Finite element analysis of thermomechanical behavior and residual stresses in cold flowformed Ti6Al4V alloy

Ti6Al4V alloy is very hard to flowform at room temperature due to its limited ductility. However, it retains excellent adiabatic heat trapping and thermal softening abilities, which can play an important role in improving the formability. In this paper, a 3-D finite element model of backward flowforming with three staggered rollers has been developed in Abaqus/explicit to study the thermomechanical behavior and the residual stress evolution. The model has been validated via flowforming experiments. The role of the heat generation due to plastic deformation is highlighted by comparing a thermomechanical analysis to a purely mechanical analysis without incorporating the additional heat input due to the plastic work. The maximum predicted temperature rise during cold flowforming is 911 degrees C, which significantly reduces the flow stress in the deformation zone.
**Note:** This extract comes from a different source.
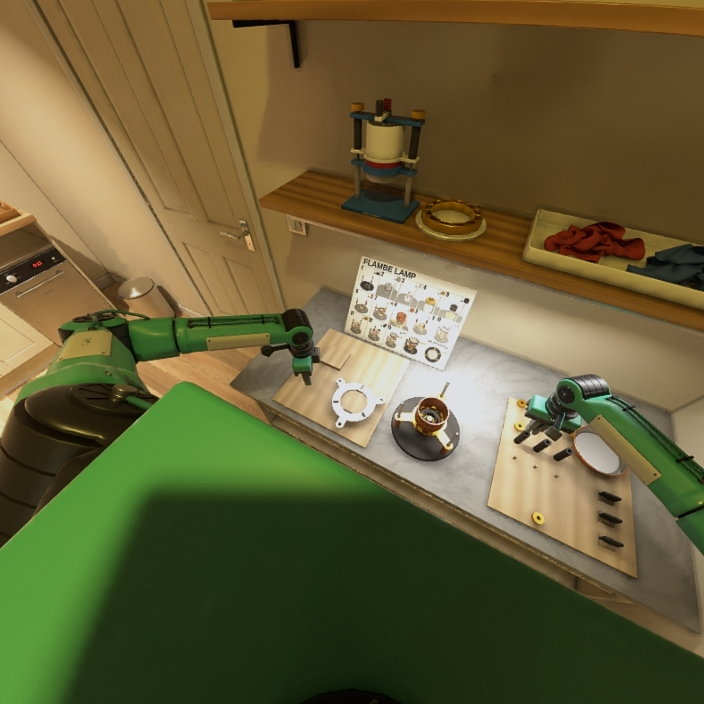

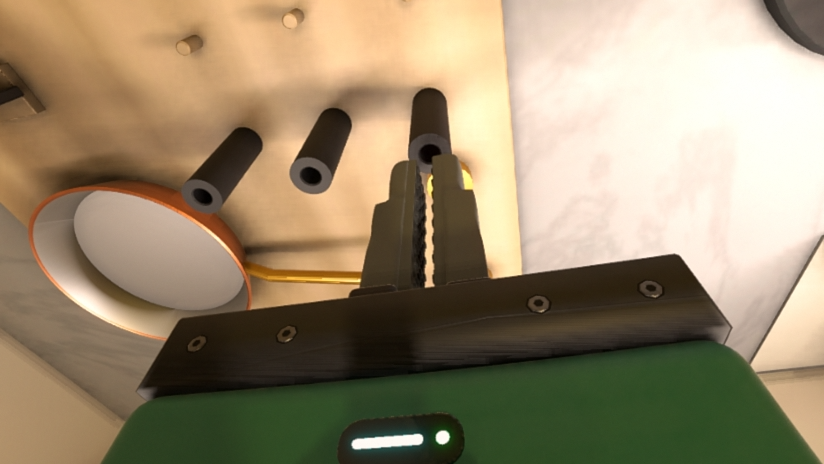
The two most important factors, which affect the temperature rise in the deformation zone, are friction coefficient and coolant heat transfer coefficient. Hence, a study has been done to assess the sensitivity of the thermomechanical behavior and the residual stresses towards these factors. The friction between the mating surfaces is helpful, but a friction coefficient higher than 0.1 causes through-thickness strain heterogeneity. An increase in the friction coefficient reduces the residual stresses, while an increase in the convective heat transfer coefficient causes a transition from compressive to tensile residual stress along the thickness of the tube.